The court heard yesterday that the material was discovered when Henderson's computer was seized as part of the police investigation, and although all the images had been deleted, they had been resurrected from the hard drive. Defence counsel Wayne Van Vuuren said it was a case of curiosity killing the cat. While looking at mainstream adult sites, Henderson had come across other sites by way of pop ups. He had looked at images and then deleted them. The vast majority depicted bestiality and urination material and appeared to involve consenting adults.
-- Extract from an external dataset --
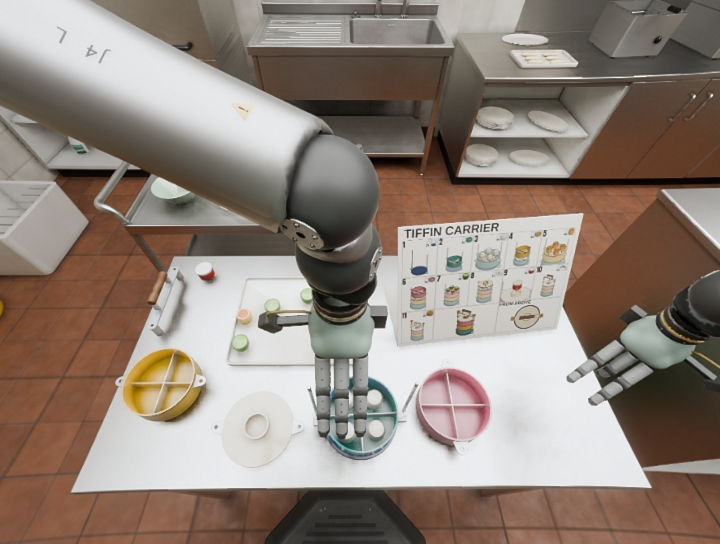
"He thought he had got rid of them, he wasn't distributing them, wasn't printing them out to keep them for later." Mr Van Vuuren said that of the material found, only 10 images and three videos had been classified by the Office of Film and Literature Classification. He said the offending did not carry with it the hallmarks of a sexual predator or paedophile, and submitted Henderson would not have received a greater term of imprisonment if he had been sentenced on this charge at the same time as sentencing on the sexual offences.
For the Crown, Andrew McRae said Henderson had not just looked at the images as they came up on his screen, but had saved some of them on to the hard drive of the computer. "That's an important factor -- as opposed to if he has inadvertently seen pictures and not saved them -- there is a difference in culpability." Mr McRae submitted that the images that had been classified as objectionable were representative of the total content, and said this offending would have been treated as an aggravating feature at the time of sentencing on the sexual offending, and would have resulted in a longer term of imprisonment.
Judge Crosbie said that having viewed the images, Henderson made a conscious decision to retain them, by saving them to the hard drive of his computer. He accepted there was no evidence that Henderson had been involved in chat rooms or forwarding images or any type of file sharing. "This sentencing is sending a message to you and the wider community that the courts and society will not tolerate the viewing or trading of this type of material that exploits the innocent and encourages the use and/or trading of images of this type."